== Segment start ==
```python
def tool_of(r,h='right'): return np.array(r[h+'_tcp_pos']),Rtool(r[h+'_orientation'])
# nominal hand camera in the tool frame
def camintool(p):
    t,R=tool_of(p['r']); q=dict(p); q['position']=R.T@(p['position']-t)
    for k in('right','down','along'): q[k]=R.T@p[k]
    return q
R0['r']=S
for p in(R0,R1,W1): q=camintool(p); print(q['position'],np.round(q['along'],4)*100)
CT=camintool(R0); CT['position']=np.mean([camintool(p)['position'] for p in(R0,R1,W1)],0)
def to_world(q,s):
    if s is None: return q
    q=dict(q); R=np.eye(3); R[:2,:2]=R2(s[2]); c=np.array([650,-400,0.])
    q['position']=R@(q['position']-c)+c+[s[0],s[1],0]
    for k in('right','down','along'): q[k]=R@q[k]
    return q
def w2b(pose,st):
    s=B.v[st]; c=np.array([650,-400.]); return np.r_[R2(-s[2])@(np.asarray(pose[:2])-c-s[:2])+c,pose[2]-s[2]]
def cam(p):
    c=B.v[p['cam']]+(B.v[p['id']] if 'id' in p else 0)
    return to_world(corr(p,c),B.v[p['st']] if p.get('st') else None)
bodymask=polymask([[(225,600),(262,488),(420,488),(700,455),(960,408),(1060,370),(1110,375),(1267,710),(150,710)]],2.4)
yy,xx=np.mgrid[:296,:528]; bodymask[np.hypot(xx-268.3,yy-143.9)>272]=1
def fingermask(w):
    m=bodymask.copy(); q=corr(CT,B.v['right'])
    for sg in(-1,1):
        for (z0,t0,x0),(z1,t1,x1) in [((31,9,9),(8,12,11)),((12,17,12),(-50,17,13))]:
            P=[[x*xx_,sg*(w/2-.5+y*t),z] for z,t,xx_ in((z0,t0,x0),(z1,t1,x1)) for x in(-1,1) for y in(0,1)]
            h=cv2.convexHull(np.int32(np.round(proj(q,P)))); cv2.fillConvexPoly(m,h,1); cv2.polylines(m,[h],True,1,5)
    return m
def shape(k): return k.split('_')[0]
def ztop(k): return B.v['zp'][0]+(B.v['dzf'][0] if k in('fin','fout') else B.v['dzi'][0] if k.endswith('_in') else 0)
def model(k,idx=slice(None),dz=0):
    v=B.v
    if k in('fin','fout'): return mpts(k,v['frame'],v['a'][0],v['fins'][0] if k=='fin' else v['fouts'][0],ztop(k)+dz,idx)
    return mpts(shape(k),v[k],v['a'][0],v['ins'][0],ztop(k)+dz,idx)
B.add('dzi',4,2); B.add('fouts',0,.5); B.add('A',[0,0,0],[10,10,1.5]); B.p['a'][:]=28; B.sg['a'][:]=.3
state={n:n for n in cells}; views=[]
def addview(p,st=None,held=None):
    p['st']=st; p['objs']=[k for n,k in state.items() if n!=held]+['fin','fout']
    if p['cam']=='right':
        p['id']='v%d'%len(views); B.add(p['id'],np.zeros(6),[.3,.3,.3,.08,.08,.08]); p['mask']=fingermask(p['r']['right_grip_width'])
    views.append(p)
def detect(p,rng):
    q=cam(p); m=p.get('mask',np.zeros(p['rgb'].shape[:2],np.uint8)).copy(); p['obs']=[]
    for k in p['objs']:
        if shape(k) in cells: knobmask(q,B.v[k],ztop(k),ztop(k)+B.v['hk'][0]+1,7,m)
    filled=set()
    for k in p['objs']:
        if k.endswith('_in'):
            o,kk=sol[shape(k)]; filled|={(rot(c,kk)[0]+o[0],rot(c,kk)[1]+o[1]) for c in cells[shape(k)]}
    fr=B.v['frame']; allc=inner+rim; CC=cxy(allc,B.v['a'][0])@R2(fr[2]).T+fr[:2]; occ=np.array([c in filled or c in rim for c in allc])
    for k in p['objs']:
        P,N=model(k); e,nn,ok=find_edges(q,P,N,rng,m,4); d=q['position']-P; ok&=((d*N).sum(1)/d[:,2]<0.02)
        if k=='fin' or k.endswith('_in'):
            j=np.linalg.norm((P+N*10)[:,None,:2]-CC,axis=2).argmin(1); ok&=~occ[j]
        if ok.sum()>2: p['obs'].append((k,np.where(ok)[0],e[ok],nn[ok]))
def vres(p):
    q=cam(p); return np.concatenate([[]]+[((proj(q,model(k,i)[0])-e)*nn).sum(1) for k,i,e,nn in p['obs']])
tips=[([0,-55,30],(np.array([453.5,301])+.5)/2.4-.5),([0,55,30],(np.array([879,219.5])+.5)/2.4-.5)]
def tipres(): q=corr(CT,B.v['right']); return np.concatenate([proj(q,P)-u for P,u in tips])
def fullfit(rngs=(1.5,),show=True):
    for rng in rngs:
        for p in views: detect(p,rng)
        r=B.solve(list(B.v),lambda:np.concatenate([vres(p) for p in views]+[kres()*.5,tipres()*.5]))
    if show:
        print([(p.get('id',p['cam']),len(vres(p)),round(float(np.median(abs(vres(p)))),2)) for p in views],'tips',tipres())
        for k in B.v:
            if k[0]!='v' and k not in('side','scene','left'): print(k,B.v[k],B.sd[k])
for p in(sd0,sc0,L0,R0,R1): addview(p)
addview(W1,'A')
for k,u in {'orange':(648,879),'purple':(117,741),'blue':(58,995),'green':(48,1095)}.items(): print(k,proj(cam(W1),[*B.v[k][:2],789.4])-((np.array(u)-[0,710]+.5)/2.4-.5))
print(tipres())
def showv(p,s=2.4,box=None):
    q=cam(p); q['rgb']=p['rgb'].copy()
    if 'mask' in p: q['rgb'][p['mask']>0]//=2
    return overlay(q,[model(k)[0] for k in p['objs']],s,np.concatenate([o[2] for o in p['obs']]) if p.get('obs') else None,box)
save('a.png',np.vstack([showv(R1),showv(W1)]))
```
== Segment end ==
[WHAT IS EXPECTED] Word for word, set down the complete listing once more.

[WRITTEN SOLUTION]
```python
def tool_of(r,h='right'): return np.array(r[h+'_tcp_pos']),Rtool(r[h+'_orientation'])
# nominal hand camera in the tool frame
def camintool(p):
    t,R=tool_of(p['r']); q=dict(p); q['position']=R.T@(p['position']-t)
    for k in('right','down','along'): q[k]=R.T@p[k]
    return q
R0['r']=S
for p in(R0,R1,W1): q=camintool(p); print(q['position'],np.round(q['along'],4)*100)
CT=camintool(R0); CT['position']=np.mean([camintool(p)['position'] for p in(R0,R1,W1)],0)
def to_world(q,s):
    if s is None: return q
    q=dict(q); R=np.eye(3); R[:2,:2]=R2(s[2]); c=np.array([650,-400,0.])
    q['position']=R@(q['position']-c)+c+[s[0],s[1],0]
    for k in('right','down','along'): q[k]=R@q[k]
    return q
def w2b(pose,st):
    s=B.v[st]; c=np.array([650,-400.]); return np.r_[R2(-s[2])@(np.asarray(pose[:2])-c-s[:2])+c,pose[2]-s[2]]
def cam(p):
    c=B.v[p['cam']]+(B.v[p['id']] if 'id' in p else 0)
    return to_world(corr(p,c),B.v[p['st']] if p.get('st') else None)
bodymask=polymask([[(225,600),(262,488),(420,488),(700,455),(960,408),(1060,370),(1110,375),(1267,710),(150,710)]],2.4)
yy,xx=np.mgrid[:296,:528]; bodymask[np.hypot(xx-268.3,yy-143.9)>272]=1
def fingermask(w):
    m=bodymask.copy(); q=corr(CT,B.v['right'])
    for sg in(-1,1):
        for (z0,t0,x0),(z1,t1,x1) in [((31,9,9),(8,12,11)),((12,17,12),(-50,17,13))]:
            P=[[x*xx_,sg*(w/2-.5+y*t),z] for z,t,xx_ in((z0,t0,x0),(z1,t1,x1)) for x in(-1,1) for y in(0,1)]
            h=cv2.convexHull(np.int32(np.round(proj(q,P)))); cv2.fillConvexPoly(m,h,1); cv2.polylines(m,[h],True,1,5)
    return m
def shape(k): return k.split('_')[0]
def ztop(k): return B.v['zp'][0]+(B.v['dzf'][0] if k in('fin','fout') else B.v['dzi'][0] if k.endswith('_in') else 0)
def model(k,idx=slice(None),dz=0):
    v=B.v
    if k in('fin','fout'): return mpts(k,v['frame'],v['a'][0],v['fins'][0] if k=='fin' else v['fouts'][0],ztop(k)+dz,idx)
    return mpts(shape(k),v[k],v['a'][0],v['ins'][0],ztop(k)+dz,idx)
B.add('dzi',4,2); B.add('fouts',0,.5); B.add('A',[0,0,0],[10,10,1.5]); B.p['a'][:]=28; B.sg['a'][:]=.3
state={n:n for n in cells}; views=[]
def addview(p,st=None,held=None):
    p['st']=st; p['objs']=[k for n,k in state.items() if n!=held]+['fin','fout']
    if p['cam']=='right':
        p['id']='v%d'%len(views); B.add(p['id'],np.zeros(6),[.3,.3,.3,.08,.08,.08]); p['mask']=fingermask(p['r']['right_grip_width'])
    views.append(p)
def detect(p,rng):
    q=cam(p); m=p.get('mask',np.zeros(p['rgb'].shape[:2],np.uint8)).copy(); p['obs']=[]
    for k in p['objs']:
        if shape(k) in cells: knobmask(q,B.v[k],ztop(k),ztop(k)+B.v['hk'][0]+1,7,m)
    filled=set()
    for k in p['objs']:
        if k.endswith('_in'):
            o,kk=sol[shape(k)]; filled|={(rot(c,kk)[0]+o[0],rot(c,kk)[1]+o[1]) for c in cells[shape(k)]}
    fr=B.v['frame']; allc=inner+rim; CC=cxy(allc,B.v['a'][0])@R2(fr[2]).T+fr[:2]; occ=np.array([c in filled or c in rim for c in allc])
    for k in p['objs']:
        P,N=model(k); e,nn,ok=find_edges(q,P,N,rng,m,4); d=q['position']-P; ok&=((d*N).sum(1)/d[:,2]<0.02)
        if k=='fin' or k.endswith('_in'):
            j=np.linalg.norm((P+N*10)[:,None,:2]-CC,axis=2).argmin(1); ok&=~occ[j]
        if ok.sum()>2: p['obs'].append((k,np.where(ok)[0],e[ok],nn[ok]))
def vres(p):
    q=cam(p); return np.concatenate([[]]+[((proj(q,model(k,i)[0])-e)*nn).sum(1) for k,i,e,nn in p['obs']])
tips=[([0,-55,30],(np.array([453.5,301])+.5)/2.4-.5),([0,55,30],(np.array([879,219.5])+.5)/2.4-.5)]
def tipres(): q=corr(CT,B.v['right']); return np.concatenate([proj(q,P)-u for P,u in tips])
def fullfit(rngs=(1.5,),show=True):
    for rng in rngs:
        for p in views: detect(p,rng)
        r=B.solve(list(B.v),lambda:np.concatenate([vres(p) for p in views]+[kres()*.5,tipres()*.5]))
    if show:
        print([(p.get('id',p['cam']),len(vres(p)),round(float(np.median(abs(vres(p)))),2)) for p in views],'tips',tipres())
        for k in B.v:
            if k[0]!='v' and k not in('side','scene','left'): print(k,B.v[k],B.sd[k])
for p in(sd0,sc0,L0,R0,R1): addview(p)
addview(W1,'A')
for k,u in {'orange':(648,879),'purple':(117,741),'blue':(58,995),'green':(48,1095)}.items(): print(k,proj(cam(W1),[*B.v[k][:2],789.4])-((np.array(u)-[0,710]+.5)/2.4-.5))
print(tipres())
def showv(p,s=2.4,box=None):
    q=cam(p); q['rgb']=p['rgb'].copy()
    if 'mask' in p: q['rgb'][p['mask']>0]//=2
    return overlay(q,[model(k)[0] for k in p['objs']],s,np.concatenate([o[2] for o in p['obs']]) if p.get('obs') else None,box)
save('a.png',np.vstack([showv(R1),showv(W1)]))
```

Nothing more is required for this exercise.